Celebrado em 15 de maio, o Dia Nacional da Família reforça a importância das conexões emocionais construídas no dia a dia
O cheiro da terra molhada, da água salgada do mar, daquela comida especial feita em família e dos produtos utilizados no cuidado da casa são capazes de despertar memórias afetivas que atravessam gerações. De acordo com um estudo realizado pela Universidade holandesa de Utrecht, isso acontece porque, entre os sentidos presentes no corpo humano, o olfato é o mais potente e duradouro.

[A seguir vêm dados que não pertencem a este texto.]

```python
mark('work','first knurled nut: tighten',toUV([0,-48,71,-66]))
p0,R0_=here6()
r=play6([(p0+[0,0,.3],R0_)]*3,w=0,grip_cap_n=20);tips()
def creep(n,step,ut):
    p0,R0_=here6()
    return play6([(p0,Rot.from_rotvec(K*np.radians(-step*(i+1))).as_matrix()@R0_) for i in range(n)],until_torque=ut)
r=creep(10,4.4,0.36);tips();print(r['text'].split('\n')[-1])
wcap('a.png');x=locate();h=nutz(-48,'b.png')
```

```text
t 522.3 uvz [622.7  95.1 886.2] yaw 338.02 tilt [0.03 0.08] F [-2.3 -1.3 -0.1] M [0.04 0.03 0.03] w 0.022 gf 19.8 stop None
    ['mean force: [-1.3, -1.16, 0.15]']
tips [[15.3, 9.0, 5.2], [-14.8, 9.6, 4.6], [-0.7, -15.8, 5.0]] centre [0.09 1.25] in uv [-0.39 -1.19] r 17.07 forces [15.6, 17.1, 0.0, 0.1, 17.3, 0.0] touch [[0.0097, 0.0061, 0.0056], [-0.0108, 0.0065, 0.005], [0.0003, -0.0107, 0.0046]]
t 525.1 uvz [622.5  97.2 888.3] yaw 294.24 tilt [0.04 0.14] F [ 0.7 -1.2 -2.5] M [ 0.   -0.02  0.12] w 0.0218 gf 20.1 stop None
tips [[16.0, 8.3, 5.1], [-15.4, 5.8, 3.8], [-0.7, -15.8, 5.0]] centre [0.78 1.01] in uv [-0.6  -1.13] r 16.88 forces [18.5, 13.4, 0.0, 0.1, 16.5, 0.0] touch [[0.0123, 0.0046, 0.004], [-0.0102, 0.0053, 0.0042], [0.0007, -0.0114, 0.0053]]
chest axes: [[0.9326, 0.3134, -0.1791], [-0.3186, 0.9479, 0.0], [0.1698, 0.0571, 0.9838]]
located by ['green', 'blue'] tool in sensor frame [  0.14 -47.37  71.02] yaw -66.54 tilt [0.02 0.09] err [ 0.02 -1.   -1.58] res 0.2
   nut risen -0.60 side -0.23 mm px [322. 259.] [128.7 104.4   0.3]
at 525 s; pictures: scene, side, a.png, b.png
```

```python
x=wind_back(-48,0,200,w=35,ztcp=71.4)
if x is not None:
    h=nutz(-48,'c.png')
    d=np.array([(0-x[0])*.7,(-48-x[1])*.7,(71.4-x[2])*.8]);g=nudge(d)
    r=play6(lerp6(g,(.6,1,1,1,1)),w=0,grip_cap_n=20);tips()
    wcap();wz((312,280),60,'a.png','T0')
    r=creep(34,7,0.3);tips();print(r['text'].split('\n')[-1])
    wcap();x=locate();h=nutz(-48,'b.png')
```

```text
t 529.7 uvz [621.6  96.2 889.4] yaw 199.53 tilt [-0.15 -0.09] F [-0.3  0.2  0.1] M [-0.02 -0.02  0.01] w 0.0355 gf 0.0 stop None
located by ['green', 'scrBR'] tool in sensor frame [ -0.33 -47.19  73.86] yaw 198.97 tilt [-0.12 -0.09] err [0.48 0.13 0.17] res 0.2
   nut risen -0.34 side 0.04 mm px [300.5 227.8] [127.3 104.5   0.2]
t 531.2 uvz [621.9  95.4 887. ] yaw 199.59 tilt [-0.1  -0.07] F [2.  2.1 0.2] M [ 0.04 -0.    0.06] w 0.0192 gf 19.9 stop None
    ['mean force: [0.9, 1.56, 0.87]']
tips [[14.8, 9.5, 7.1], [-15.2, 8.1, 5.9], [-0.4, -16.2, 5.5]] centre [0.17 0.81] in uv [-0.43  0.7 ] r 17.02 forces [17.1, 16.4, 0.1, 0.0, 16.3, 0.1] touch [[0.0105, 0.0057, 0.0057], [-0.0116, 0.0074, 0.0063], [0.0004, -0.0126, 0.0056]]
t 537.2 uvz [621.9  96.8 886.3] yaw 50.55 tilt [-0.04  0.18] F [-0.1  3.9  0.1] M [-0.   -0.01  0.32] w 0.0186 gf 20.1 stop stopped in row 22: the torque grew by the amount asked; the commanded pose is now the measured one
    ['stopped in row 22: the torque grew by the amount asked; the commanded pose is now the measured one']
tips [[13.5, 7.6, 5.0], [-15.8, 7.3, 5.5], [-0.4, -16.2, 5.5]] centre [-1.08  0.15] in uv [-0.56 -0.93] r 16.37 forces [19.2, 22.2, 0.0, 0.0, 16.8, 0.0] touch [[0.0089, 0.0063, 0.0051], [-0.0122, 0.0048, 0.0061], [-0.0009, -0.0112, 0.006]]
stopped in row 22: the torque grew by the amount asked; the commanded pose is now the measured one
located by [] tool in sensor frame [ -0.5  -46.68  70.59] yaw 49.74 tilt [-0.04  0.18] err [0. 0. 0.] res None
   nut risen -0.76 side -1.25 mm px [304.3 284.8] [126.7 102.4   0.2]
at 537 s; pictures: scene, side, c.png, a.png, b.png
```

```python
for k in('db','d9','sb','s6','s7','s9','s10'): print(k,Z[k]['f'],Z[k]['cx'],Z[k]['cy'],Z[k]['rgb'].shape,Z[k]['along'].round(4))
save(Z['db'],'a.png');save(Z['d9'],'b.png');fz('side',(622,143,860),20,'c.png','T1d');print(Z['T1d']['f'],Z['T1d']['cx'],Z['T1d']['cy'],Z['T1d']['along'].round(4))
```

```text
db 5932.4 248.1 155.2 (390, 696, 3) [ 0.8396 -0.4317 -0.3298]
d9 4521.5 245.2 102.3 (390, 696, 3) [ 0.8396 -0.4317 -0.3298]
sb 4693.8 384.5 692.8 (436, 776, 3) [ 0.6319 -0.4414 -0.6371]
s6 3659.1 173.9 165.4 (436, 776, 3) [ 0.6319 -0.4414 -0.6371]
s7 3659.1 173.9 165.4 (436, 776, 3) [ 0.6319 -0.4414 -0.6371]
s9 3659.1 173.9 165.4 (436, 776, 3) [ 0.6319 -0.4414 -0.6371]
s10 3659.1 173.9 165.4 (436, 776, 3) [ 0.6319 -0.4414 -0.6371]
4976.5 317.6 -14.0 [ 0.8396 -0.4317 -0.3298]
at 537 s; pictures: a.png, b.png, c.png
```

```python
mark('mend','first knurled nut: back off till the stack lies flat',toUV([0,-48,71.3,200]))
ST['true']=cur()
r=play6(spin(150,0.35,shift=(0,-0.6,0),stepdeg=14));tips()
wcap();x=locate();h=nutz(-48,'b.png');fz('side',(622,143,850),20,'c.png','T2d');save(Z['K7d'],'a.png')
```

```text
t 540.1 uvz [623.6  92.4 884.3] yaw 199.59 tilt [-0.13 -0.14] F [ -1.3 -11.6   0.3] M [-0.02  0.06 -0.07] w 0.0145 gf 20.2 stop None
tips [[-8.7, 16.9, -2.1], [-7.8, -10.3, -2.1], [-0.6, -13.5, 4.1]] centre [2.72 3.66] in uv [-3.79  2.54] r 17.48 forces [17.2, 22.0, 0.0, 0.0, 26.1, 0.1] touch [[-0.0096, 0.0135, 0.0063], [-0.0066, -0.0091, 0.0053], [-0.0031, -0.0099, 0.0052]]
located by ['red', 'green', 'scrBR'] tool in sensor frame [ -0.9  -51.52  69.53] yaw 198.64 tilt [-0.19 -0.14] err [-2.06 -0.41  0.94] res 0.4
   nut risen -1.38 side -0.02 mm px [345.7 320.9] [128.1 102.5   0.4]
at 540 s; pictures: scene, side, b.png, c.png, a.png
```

Diretamente ligado ao sistema límbico, região do cérebro responsável pelas emoções e memórias, o olfato tem a capacidade de resgatar lembranças intensas e cheias de significado. Muitas dessas recordações estão associadas à convivência familiar, remetendo a momentos de acolhimento, carinho e união. A reflexão ganha ainda mais força neste 15 de maio, data em que é celebrado o Dia Nacional da Família.
É a partir dessa memória olfativa que a jornalista Cleia Mota relembra um dos cheiros mais marcantes da convivência com a mãe, Cleodina Andrade. “Um cheiro que me marcou muito foi dos produtos da Brilux que minha mãe utilizava para organizar a casa. Como ela tinha uma rotina muito intensa entre trabalho, vida religiosa e maternidade, sempre escolhia a marca pela praticidade e qualidade”, contou.
Com o passar dos anos, Cleia incorporou os mesmos produtos à própria rotina doméstica, criando uma nova conexão afetiva dentro da família. Hoje, sua filha de 9 anos também associa o cheiro dos produtos à sensação de cuidado e aconchego. “Tanto eu quanto minha filha, ao sentir ou usar os produtos da marca, nos remetemos ao cheiro de casa e aos momentos em família”, destacou.
Essa relação também é compartilhada pela auxiliar de cozinha Adriane Barreto, que cresceu acompanhando os hábitos da mãe, Ana Lúcia. “Minha mãe sempre usou água sanitária e sabão líquido da Brilux. Além da essência agradável, ela gostava porque os produtos realmente cumpriam o que prometiam”, relembrou. Atualmente, Adriane mantém o costume no dia a dia e reconhece nos aromas uma forma de reviver momentos da convivência familiar.
Histórias como as de Cleia e Adriane mostram como determinados cheiros ultrapassam o tempo e ajudam a construir laços afetivos dentro das famílias. Mais do que fragrâncias ligadas à limpeza e ao cuidado com a casa, esses aromas se transformam em símbolos de acolhimento, presença e conexão entre gerações.